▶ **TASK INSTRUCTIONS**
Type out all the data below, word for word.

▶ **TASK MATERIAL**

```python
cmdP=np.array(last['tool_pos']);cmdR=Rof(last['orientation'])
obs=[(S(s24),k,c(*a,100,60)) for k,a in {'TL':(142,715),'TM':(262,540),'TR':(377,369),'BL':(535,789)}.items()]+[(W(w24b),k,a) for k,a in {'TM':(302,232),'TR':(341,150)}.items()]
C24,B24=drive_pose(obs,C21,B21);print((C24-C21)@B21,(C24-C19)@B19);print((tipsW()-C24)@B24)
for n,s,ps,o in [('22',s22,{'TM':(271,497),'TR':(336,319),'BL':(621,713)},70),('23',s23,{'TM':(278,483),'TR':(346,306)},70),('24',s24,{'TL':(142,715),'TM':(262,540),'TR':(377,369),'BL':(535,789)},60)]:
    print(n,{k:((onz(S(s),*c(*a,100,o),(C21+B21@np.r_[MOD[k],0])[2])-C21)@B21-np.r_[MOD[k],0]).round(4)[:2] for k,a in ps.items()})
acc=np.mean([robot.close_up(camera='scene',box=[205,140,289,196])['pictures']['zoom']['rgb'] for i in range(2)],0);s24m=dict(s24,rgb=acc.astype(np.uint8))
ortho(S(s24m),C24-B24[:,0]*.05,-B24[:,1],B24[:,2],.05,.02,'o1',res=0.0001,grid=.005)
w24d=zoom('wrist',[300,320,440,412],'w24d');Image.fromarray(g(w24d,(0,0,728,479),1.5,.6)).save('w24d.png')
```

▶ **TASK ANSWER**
```python
cmdP=np.array(last['tool_pos']);cmdR=Rof(last['orientation'])
obs=[(S(s24),k,c(*a,100,60)) for k,a in {'TL':(142,715),'TM':(262,540),'TR':(377,369),'BL':(535,789)}.items()]+[(W(w24b),k,a) for k,a in {'TM':(302,232),'TR':(341,150)}.items()]
C24,B24=drive_pose(obs,C21,B21);print((C24-C21)@B21,(C24-C19)@B19);print((tipsW()-C24)@B24)
for n,s,ps,o in [('22',s22,{'TM':(271,497),'TR':(336,319),'BL':(621,713)},70),('23',s23,{'TM':(278,483),'TR':(346,306)},70),('24',s24,{'TL':(142,715),'TM':(262,540),'TR':(377,369),'BL':(535,789)},60)]:
    print(n,{k:((onz(S(s),*c(*a,100,o),(C21+B21@np.r_[MOD[k],0])[2])-C21)@B21-np.r_[MOD[k],0]).round(4)[:2] for k,a in ps.items()})
acc=np.mean([robot.close_up(camera='scene',box=[205,140,289,196])['pictures']['zoom']['rgb'] for i in range(2)],0);s24m=dict(s24,rgb=acc.astype(np.uint8))
ortho(S(s24m),C24-B24[:,0]*.05,-B24[:,1],B24[:,2],.05,.02,'o1',res=0.0001,grid=.005)
w24d=zoom('wrist',[300,320,440,412],'w24d');Image.fromarray(g(w24d,(0,0,728,479),1.5,.6)).save('w24d.png')
```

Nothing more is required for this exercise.